Дочь, судя по всему, была в детском саду, ну а где ей еще находиться, когда Юля на работе? Судя по виду, чувствовала она себя неплохо, но все равно я замечал признаки болезни, знаки того, что та совсем не ушла, только затаилась.
— Я тебе звоню очень издалека.
— Без телефона? — Сашка улыбнулась, и стала так похожа на мать, что я едва не задохнулся: те же глаза, черты лица, густющие светлые волосы.
— Ну да.

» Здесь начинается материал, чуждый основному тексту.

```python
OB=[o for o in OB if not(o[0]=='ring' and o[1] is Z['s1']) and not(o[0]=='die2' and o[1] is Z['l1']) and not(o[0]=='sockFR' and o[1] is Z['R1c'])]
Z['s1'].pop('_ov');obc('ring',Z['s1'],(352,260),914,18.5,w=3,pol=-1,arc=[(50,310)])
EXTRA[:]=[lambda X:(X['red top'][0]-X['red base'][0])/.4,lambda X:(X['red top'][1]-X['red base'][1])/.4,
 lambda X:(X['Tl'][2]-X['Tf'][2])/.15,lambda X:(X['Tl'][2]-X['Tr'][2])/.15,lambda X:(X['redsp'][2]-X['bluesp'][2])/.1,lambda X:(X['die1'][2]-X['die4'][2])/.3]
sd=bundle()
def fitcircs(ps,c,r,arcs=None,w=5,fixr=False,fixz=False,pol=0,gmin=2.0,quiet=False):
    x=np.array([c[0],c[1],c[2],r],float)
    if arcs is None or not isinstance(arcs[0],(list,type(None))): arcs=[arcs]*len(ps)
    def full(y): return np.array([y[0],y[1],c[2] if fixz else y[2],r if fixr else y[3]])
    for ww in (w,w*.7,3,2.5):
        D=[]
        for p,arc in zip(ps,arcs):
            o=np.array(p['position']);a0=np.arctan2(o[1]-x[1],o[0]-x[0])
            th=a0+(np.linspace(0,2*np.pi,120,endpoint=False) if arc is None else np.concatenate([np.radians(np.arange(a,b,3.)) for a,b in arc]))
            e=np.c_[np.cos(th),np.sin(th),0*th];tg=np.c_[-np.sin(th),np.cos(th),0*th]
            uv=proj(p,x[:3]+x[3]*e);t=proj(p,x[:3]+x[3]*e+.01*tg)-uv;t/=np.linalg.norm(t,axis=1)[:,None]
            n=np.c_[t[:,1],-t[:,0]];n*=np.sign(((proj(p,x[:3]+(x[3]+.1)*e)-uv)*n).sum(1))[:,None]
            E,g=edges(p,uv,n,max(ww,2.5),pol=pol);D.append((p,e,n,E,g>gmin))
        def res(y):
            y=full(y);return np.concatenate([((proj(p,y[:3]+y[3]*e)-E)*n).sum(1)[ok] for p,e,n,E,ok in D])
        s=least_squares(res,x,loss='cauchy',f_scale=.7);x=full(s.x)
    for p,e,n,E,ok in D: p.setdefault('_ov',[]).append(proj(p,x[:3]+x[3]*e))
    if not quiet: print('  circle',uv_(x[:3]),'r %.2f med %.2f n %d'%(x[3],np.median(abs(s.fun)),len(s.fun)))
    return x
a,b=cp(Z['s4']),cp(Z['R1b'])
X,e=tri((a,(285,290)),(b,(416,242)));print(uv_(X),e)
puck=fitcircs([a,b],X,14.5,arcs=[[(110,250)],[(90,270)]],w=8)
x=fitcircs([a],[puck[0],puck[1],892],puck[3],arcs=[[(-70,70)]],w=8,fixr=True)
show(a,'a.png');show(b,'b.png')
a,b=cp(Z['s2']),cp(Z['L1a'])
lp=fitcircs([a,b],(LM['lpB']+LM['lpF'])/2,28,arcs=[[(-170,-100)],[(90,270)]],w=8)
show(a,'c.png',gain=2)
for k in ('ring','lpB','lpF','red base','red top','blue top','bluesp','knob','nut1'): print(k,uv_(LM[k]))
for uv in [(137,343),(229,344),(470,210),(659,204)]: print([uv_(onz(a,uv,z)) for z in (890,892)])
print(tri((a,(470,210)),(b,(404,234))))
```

Это такое волшебство.
Ага, придуманное облаченными в зеленые чешуйчатые плащи «волшебниками». Добрыми или злыми, я в этот момент не мог решить — ясно, что мне придется за все платить, но за такое я готов отдать что угодно.
— Как у тебя дела? — продолжил я, любуясь дочерью и чувствуя, как на глаза наворачиваются слезы.
— Хорошо, — сказала она. — Сегодня был противный суп на обед, но я съела.
— Молодец.
Очень хотелось протянуть руку и погладить ее по пушистой макушке, прижать к себе. Я попытался это сделать, но конечность моя каким-то хитрым образом оказалась слишком короткой, я не мог дотянуться.
— Эй, человек, ты заснул? — донесся откуда-то издалека скрипучий голос, и я осознал, что это сержант зовет меня, что пора возвращаться.
— Пока, ангел мой, — сказал я. — Веди себя хорошо, и я скоро вернусь. С Котиком.
— Вернись, а то я скучаю, — призналась Сашка, и мне в сердце будто вонзили осиновый кол, тупой такой, обмотанный колючей проволокой.
Вновь мелькнул перед глазами игрушечный пингвин, и я вернулся на тускло освещенный склад, унылый, как склеп. Обнаружил, что сержант пялится на меня так, словно из ушей у меня торчат радужные змеи, а из носа вытекает игристое шампанское, и все это под бравурную музыку из живота.
— Ты припадочный? — осведомился он. — Таращился куда-то и губами шевелил.
— Задумался, дело такое, — отрезал я. — Давай, что там у тебя.
— Теперь тебе положена бронезащита класса два, — с мрачной неохотой признал веша. — Держи.